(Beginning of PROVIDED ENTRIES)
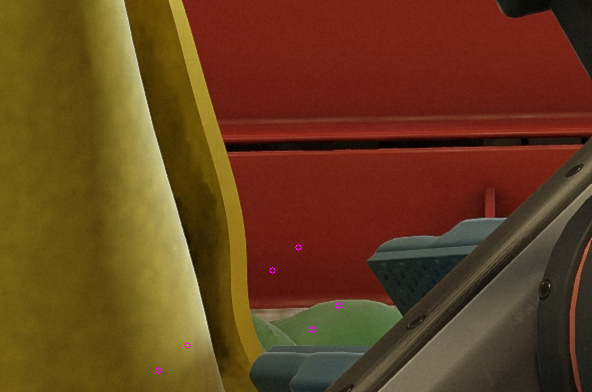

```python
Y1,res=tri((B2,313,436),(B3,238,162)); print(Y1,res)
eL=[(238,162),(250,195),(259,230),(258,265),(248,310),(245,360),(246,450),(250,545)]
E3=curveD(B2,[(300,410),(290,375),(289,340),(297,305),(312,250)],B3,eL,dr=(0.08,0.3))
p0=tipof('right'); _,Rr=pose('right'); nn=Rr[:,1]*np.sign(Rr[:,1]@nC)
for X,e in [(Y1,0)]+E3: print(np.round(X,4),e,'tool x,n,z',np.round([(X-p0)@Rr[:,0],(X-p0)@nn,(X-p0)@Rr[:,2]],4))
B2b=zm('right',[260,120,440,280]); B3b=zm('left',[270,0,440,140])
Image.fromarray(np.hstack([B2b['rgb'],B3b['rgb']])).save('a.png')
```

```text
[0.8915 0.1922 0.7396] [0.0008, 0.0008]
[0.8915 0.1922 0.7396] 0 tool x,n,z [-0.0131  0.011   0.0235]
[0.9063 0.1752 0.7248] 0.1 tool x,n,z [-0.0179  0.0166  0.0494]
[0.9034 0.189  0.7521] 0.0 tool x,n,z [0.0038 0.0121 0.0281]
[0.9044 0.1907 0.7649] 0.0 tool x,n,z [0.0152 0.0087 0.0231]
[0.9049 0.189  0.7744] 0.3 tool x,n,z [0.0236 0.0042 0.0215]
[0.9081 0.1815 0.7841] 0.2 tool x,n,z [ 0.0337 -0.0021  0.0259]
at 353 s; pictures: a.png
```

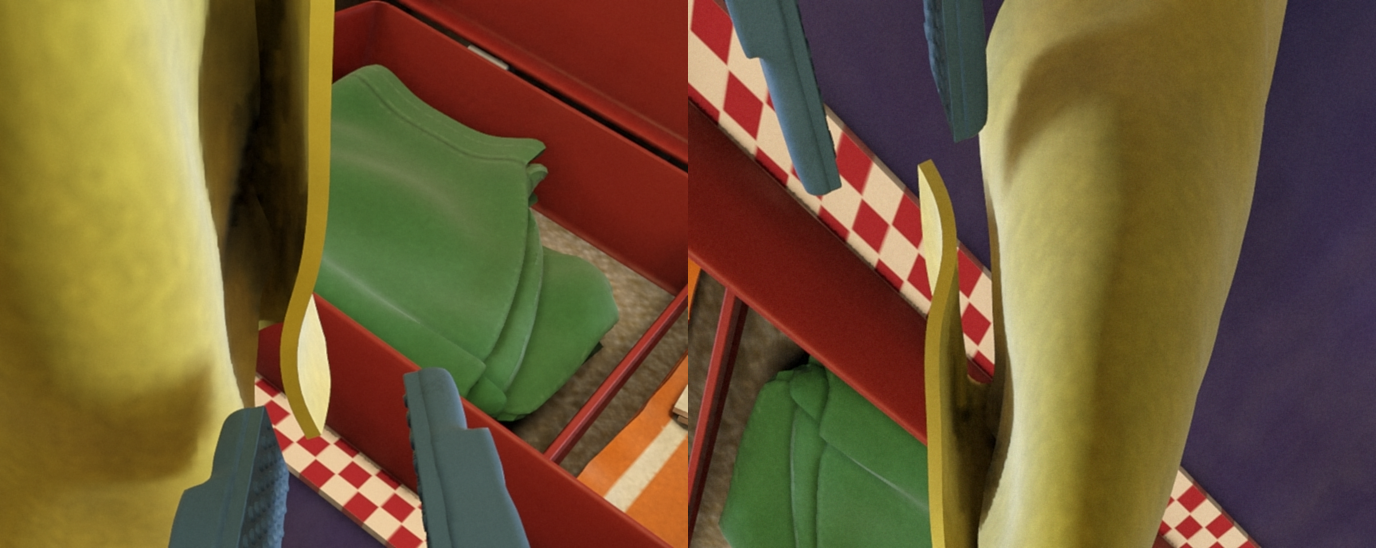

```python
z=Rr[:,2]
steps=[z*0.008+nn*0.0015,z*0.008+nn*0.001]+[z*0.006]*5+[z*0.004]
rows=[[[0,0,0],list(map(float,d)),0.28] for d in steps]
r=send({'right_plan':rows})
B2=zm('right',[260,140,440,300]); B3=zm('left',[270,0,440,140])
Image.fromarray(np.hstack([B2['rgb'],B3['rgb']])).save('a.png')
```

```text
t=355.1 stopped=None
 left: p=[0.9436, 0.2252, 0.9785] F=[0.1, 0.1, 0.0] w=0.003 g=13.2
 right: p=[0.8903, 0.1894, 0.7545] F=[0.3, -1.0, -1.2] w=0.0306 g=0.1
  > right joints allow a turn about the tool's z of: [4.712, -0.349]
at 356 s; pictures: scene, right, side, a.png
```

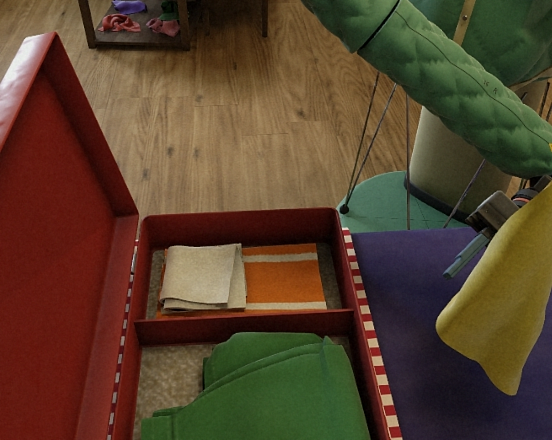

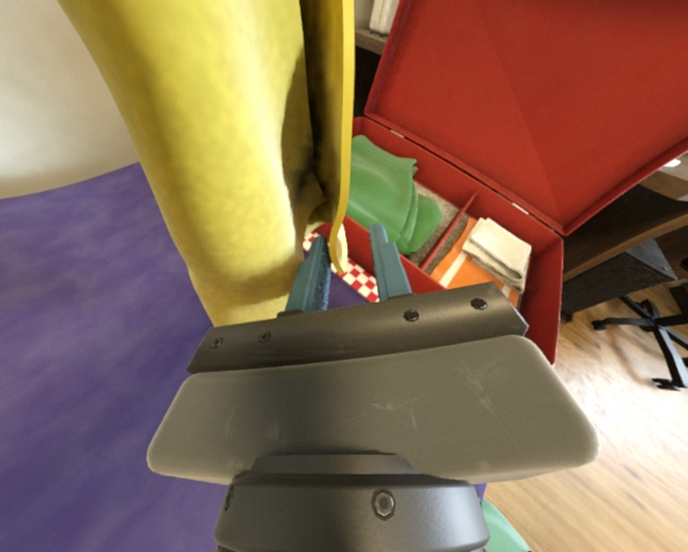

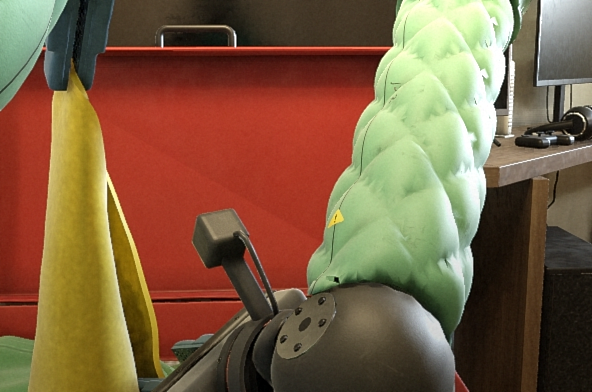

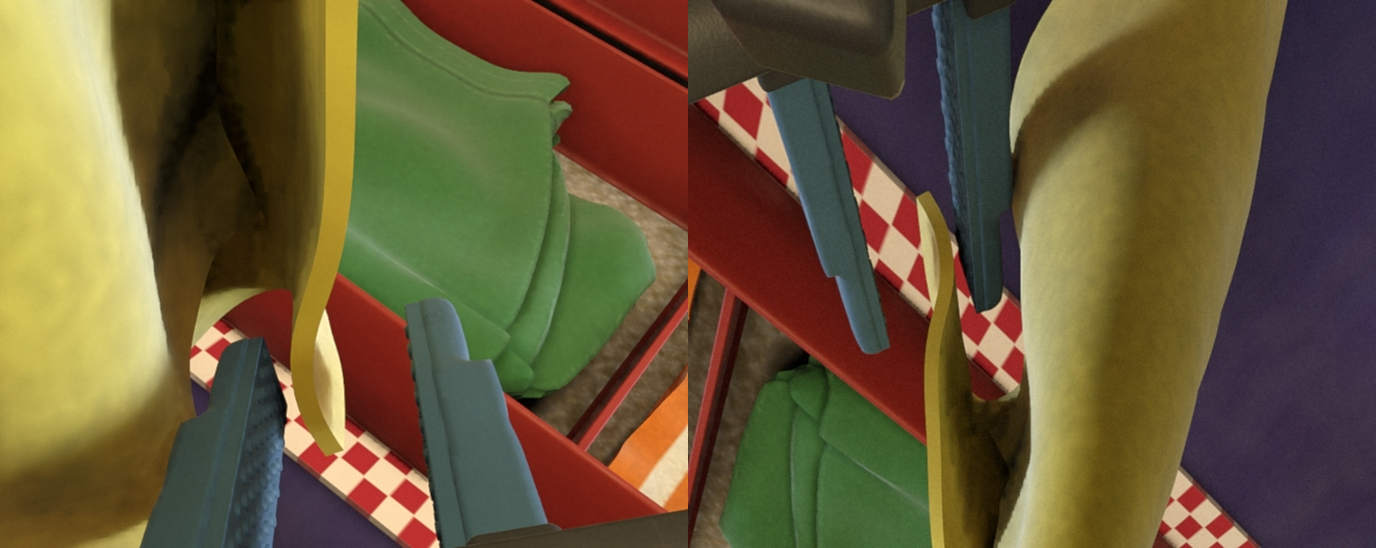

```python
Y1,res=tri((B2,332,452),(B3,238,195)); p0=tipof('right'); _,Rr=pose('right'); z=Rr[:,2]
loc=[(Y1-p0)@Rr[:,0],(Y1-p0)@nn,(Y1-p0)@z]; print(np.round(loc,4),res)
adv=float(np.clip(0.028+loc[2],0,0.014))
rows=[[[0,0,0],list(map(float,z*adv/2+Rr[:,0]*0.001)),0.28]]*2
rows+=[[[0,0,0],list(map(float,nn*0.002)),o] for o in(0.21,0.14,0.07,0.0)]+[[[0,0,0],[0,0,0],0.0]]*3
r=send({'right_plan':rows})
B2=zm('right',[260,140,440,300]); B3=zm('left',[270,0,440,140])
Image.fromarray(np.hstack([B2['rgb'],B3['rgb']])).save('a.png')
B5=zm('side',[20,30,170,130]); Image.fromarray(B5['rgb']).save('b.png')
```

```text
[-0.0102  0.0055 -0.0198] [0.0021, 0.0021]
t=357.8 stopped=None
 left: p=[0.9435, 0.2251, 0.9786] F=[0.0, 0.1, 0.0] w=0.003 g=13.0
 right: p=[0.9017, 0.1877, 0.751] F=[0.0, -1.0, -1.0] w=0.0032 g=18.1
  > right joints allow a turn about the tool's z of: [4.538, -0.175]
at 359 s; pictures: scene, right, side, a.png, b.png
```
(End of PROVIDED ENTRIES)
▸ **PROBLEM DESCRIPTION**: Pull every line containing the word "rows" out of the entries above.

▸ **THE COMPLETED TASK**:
rows=[[[0,0,0],list(map(float,d)),0.28] for d in steps]
r=send({'right_plan':rows})
rows=[[[0,0,0],list(map(float,z*adv/2+Rr[:,0]*0.001)),0.28]]*2
rows+=[[[0,0,0],list(map(float,nn*0.002)),o] for o in(0.21,0.14,0.07,0.0)]+[[[0,0,0],[0,0,0],0.0]]*3
r=send({'right_plan':rows})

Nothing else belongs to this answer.